Q: This is a photo of a covered vegetable dish that is part of a dinnerware set my late husband inherited. The set is a five-piece service for 12 and includes a gravy boat, butter dish and large platters. It was purchased in 1930 and is in mint condition. Each piece is marked with a crown, crossed hammers and the words “Pirkenhammer – Czechoslovakia.”
Could you please let me know the history of my dinnerware and its insurance value?

A: Fischer & Mieg Pottery made your dinnerware set in Pirkenhammer, Bohemia, Czechoslovakia. In 1811, Martin Fischer and Christopher Reichenbach acquired Johann List and Fredrich Hocke’s pottery company. When Fischer’s granddaughter later married Ludwig von Mieg in 1852, the name of the pottery was changed to Fischer & Meig. Wilhelm and Victor Maier bought the factory in 1908 and continued to use the name until 1946. The crossed hammers and crown are the symbols of the town, Pirkenhammer. Czechoslovakia was formed in 1918 and dissolved in 1993, becoming the Czech Republic and Slovakia.
Insure your circa-1930 dinnerware for $800 to $1,500.
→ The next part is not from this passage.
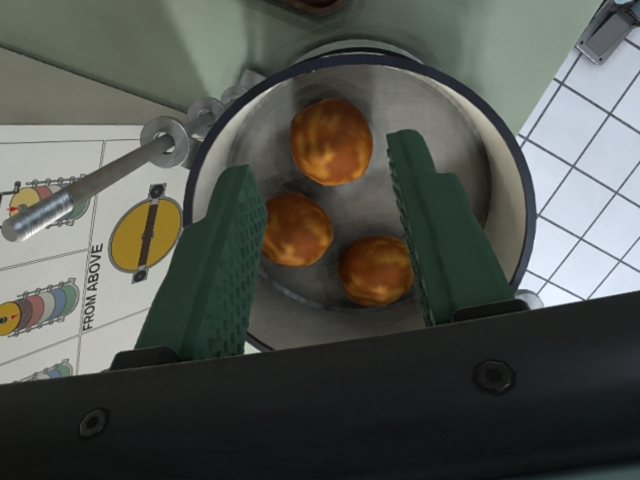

Q: Enclosed is the mark on the bottom of a porcelain female figurine that was given to me by a friend years ago. The figurine stands about 8 inches tall. She is wearing 18th-century pastel clothes, has blond hair and is holding a basket of flowers.
What can you tell me about the maker, vintage and value of my figurine?

A: Kranichfelder Porzellan Manufaktur made your figurine. The factory was located in Kranichfeld, Germany, from 1903 to 1910. The K.P.M. mark can be problematic. It was used by the Konigliche Porzellan Manufaktur, or the Royal Porcelain Factory, and later borrowed by a batch of factories, including Krister Porzellan Manufaktur and Kranichfelder Porzellan Manufaktur.
Your figurine might be worth $75 to $125.

Q: I have all eight porcelain plates of the “Gone With the Wind” series. They were made by Edwin M. Knowles China Co. I have all the original certificates of authenticity and the boxes. Each plate represents a scene from the film “Gone With the Wind.”
I hope you can give me some idea of the value of my set.

A: Edwin M. Knowles China Co. was founded in Chester, West Virginia, around 1900. A second plant was added in Newell, West Virginia. The limited-edition collector plates were issued from 1978 to 1985. Artist Raymond Kursar painted the original scenes.
Your set would probably be worth $125 to $225.